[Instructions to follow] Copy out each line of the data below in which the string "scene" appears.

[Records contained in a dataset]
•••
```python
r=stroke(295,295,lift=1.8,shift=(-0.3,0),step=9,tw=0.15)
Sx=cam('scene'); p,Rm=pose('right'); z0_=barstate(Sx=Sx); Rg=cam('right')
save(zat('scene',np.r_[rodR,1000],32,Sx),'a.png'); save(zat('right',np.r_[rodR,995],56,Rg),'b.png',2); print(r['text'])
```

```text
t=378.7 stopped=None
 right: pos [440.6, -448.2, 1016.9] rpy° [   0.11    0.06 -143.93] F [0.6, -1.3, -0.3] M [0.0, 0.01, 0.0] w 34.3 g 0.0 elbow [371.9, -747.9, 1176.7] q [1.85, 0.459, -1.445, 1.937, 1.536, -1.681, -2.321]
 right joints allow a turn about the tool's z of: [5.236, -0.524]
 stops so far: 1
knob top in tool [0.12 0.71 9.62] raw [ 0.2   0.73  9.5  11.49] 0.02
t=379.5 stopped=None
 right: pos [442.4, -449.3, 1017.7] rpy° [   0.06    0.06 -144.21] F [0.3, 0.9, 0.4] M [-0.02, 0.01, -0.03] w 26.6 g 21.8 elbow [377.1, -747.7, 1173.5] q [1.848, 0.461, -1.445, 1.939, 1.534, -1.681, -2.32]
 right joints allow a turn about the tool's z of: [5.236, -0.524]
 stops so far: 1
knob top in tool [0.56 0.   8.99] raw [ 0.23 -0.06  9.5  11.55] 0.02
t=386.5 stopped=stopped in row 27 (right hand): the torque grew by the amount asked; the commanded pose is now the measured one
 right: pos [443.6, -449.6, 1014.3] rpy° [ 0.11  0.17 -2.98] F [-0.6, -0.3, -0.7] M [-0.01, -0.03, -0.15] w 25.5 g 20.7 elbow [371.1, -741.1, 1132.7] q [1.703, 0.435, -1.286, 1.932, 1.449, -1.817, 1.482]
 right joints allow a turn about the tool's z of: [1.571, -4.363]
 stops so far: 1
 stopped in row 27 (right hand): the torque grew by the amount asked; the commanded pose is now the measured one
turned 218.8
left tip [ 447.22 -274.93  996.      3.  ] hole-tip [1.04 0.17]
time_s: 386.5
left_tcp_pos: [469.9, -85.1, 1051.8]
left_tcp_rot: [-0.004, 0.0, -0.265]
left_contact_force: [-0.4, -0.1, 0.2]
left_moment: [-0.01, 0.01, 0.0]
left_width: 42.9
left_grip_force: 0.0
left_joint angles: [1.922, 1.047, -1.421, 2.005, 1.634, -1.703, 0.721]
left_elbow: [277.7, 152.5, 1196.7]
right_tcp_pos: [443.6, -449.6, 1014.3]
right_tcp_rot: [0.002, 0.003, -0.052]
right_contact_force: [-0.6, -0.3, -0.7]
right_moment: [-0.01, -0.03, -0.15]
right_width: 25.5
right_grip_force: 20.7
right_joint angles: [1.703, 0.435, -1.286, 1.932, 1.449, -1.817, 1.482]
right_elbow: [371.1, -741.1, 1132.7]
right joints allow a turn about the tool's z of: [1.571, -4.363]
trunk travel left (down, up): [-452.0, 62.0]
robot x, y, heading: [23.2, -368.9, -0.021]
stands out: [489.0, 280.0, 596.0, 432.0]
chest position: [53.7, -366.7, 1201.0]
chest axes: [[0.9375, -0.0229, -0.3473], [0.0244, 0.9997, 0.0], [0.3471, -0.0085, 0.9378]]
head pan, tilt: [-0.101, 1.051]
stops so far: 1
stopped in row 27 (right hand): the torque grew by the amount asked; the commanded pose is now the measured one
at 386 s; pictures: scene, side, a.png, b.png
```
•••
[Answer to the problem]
Sx=cam('scene'); p,Rm=pose('right'); z0_=barstate(Sx=Sx); Rg=cam('right')
save(zat('scene',np.r_[rodR,1000],32,Sx),'a.png'); save(zat('right',np.r_[rodR,995],56,Rg),'b.png',2); print(r['text'])
at 386 s; pictures: scene, side, a.png, b.png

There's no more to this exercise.